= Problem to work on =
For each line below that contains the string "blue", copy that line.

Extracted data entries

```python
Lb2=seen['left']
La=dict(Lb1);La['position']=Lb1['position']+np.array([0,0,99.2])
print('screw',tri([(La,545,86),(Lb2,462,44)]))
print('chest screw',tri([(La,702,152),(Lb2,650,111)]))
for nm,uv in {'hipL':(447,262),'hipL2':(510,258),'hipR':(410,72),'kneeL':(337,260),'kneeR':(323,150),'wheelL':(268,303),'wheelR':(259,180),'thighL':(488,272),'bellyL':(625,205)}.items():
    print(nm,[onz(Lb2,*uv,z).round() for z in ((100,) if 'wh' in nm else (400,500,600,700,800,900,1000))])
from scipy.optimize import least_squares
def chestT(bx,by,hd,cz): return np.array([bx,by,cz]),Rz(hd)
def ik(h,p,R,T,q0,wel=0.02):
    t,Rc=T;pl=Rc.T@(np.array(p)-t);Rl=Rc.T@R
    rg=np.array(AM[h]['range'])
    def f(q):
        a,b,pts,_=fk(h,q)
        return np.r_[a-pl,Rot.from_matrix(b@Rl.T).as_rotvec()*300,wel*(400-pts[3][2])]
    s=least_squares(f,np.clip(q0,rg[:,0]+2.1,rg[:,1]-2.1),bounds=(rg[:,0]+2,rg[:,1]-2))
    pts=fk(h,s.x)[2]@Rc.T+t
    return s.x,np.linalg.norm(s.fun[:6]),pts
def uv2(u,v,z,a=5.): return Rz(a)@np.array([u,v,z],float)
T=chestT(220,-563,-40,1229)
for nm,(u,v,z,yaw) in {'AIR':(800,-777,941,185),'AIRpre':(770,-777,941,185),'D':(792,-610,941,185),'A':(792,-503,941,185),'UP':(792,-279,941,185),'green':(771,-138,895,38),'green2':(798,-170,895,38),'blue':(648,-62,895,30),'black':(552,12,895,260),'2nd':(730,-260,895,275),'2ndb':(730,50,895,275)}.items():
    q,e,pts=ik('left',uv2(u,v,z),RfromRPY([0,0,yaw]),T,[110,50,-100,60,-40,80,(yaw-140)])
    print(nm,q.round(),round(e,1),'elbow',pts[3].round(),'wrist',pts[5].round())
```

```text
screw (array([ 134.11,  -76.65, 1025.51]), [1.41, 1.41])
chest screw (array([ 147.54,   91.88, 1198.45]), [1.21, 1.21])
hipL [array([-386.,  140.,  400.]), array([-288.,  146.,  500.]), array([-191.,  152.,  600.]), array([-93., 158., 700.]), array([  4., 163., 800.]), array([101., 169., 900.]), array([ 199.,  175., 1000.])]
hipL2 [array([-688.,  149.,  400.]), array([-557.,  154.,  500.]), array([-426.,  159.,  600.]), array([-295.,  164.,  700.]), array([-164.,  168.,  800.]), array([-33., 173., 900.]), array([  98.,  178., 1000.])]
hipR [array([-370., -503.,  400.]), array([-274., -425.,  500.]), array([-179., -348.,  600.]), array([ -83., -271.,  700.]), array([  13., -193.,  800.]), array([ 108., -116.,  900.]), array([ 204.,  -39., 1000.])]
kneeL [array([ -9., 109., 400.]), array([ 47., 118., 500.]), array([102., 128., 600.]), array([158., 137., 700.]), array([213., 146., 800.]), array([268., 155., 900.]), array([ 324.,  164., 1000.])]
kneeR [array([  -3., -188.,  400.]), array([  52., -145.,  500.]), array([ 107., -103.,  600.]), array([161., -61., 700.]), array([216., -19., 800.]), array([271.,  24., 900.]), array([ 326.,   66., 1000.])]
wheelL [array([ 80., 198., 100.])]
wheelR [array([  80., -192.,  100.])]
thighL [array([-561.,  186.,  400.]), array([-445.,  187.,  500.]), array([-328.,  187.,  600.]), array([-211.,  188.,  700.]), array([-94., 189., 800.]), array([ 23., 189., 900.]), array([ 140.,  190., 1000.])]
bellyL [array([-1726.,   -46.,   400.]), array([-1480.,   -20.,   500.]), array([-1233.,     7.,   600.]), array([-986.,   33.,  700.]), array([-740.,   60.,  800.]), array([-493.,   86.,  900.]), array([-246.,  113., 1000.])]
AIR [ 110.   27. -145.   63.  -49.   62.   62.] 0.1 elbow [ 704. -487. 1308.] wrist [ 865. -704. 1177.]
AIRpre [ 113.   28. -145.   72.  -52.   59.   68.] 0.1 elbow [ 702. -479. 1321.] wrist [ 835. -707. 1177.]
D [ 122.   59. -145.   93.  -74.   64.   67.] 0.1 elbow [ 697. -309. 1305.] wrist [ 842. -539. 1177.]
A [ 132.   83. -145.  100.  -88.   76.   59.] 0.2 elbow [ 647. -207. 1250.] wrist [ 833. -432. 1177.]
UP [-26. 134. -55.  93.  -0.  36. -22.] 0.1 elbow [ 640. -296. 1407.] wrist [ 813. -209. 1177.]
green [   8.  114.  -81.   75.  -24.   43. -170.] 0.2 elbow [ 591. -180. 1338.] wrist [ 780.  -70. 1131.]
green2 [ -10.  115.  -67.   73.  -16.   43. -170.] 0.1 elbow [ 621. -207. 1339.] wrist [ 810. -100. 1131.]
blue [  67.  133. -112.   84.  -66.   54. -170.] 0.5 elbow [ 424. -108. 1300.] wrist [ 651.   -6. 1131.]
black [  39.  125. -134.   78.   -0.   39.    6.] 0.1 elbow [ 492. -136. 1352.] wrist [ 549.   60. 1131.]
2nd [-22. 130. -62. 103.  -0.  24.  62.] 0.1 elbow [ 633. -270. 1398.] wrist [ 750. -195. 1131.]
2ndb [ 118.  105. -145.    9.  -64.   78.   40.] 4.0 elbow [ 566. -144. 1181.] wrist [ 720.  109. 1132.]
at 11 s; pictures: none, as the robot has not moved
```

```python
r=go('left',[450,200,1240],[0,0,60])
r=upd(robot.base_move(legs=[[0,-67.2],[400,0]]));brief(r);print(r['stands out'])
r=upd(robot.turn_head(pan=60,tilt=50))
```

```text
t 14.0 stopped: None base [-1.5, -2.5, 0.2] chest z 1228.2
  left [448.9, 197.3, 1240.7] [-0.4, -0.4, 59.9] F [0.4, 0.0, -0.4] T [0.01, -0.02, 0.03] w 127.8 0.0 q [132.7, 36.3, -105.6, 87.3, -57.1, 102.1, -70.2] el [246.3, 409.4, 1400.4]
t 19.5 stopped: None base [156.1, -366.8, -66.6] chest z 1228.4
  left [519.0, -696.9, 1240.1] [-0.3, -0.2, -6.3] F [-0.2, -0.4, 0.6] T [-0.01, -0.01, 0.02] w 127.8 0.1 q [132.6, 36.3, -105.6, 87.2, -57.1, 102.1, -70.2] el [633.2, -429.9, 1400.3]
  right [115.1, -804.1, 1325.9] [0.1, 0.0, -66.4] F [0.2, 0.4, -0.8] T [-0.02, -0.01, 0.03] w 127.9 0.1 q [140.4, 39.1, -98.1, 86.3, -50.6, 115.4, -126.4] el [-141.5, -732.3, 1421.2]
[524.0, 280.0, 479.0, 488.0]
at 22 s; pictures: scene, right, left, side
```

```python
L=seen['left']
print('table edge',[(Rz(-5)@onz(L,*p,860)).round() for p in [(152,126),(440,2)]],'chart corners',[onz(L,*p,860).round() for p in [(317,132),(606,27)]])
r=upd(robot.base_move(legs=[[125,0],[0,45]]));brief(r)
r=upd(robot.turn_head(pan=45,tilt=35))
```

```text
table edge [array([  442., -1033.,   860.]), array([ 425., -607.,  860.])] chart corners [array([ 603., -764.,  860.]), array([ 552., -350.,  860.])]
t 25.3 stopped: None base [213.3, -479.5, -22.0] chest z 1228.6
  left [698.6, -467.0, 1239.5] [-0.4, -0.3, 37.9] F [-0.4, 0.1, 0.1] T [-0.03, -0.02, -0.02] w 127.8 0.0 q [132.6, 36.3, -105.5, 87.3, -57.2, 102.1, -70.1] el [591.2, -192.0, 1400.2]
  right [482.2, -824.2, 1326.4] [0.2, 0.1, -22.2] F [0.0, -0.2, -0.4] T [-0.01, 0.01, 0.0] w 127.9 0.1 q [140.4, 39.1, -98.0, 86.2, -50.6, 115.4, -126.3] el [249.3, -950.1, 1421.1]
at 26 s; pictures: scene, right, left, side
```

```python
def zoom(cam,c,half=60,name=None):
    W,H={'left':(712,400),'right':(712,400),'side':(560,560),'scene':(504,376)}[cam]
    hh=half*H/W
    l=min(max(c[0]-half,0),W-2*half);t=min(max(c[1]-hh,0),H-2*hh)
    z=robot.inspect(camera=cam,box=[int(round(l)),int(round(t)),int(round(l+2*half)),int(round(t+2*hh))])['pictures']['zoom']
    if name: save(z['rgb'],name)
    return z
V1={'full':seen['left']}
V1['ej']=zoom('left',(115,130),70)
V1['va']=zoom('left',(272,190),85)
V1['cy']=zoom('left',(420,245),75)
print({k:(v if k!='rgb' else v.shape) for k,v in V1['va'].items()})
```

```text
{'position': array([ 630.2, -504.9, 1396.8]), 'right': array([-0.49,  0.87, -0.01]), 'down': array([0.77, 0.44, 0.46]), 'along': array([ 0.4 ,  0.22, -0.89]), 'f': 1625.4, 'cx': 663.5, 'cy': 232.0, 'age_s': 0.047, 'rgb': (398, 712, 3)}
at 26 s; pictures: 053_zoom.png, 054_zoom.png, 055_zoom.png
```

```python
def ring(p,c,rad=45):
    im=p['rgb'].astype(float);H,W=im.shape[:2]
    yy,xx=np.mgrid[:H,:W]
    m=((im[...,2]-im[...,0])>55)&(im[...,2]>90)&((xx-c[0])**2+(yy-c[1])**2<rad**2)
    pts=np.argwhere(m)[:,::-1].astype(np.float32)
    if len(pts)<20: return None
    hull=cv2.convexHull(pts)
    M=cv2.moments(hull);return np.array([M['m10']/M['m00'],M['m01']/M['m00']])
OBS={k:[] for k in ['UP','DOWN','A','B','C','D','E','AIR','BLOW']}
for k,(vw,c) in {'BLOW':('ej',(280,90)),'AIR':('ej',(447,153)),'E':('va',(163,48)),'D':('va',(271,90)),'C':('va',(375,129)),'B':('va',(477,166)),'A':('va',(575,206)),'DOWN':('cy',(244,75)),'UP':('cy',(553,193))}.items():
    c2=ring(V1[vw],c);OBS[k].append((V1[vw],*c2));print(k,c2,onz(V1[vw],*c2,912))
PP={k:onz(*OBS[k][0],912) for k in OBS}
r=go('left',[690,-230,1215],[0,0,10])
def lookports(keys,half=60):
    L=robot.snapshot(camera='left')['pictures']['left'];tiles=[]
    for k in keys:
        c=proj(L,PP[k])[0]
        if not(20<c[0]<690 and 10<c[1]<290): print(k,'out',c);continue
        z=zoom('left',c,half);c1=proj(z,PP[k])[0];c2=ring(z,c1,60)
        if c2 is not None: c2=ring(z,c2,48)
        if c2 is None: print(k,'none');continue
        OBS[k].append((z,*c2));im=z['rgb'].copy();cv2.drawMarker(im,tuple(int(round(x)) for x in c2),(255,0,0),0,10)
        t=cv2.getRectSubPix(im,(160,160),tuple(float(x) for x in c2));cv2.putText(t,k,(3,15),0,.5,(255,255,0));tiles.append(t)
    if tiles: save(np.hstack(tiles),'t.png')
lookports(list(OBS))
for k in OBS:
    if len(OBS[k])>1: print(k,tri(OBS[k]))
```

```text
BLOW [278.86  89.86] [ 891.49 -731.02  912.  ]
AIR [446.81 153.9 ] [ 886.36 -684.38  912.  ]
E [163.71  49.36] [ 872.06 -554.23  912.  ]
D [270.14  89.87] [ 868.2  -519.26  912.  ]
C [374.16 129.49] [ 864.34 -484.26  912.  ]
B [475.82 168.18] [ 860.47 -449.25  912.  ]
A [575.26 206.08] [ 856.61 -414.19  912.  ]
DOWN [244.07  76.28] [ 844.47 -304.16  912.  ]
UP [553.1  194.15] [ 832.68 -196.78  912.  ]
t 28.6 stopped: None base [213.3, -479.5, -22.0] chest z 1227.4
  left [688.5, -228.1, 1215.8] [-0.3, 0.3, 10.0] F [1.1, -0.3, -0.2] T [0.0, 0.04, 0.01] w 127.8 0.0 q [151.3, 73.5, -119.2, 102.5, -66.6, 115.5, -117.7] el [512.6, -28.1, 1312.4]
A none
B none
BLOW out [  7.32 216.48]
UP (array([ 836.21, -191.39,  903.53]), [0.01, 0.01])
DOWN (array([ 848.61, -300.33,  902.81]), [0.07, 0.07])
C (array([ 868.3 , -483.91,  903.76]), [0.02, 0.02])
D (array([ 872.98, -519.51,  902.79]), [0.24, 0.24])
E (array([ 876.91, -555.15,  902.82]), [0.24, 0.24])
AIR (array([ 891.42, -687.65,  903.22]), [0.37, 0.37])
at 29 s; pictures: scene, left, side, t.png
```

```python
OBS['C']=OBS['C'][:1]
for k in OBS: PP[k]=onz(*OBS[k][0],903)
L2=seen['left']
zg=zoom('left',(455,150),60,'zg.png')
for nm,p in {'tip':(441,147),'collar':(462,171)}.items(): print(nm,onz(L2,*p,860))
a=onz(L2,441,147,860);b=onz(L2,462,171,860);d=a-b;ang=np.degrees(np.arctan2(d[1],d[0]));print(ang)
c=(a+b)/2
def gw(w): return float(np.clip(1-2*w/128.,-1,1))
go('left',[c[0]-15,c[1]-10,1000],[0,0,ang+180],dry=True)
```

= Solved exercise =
for nm,(u,v,z,yaw) in {'AIR':(800,-777,941,185),'AIRpre':(770,-777,941,185),'D':(792,-610,941,185),'A':(792,-503,941,185),'UP':(792,-279,941,185),'green':(771,-138,895,38),'green2':(798,-170,895,38),'blue':(648,-62,895,30),'black':(552,12,895,260),'2nd':(730,-260,895,275),'2ndb':(730,50,895,275)}.items():
blue [  67.  133. -112.   84.  -66.   54. -170.] 0.5 elbow [ 424. -108. 1300.] wrist [ 651.   -6. 1131.]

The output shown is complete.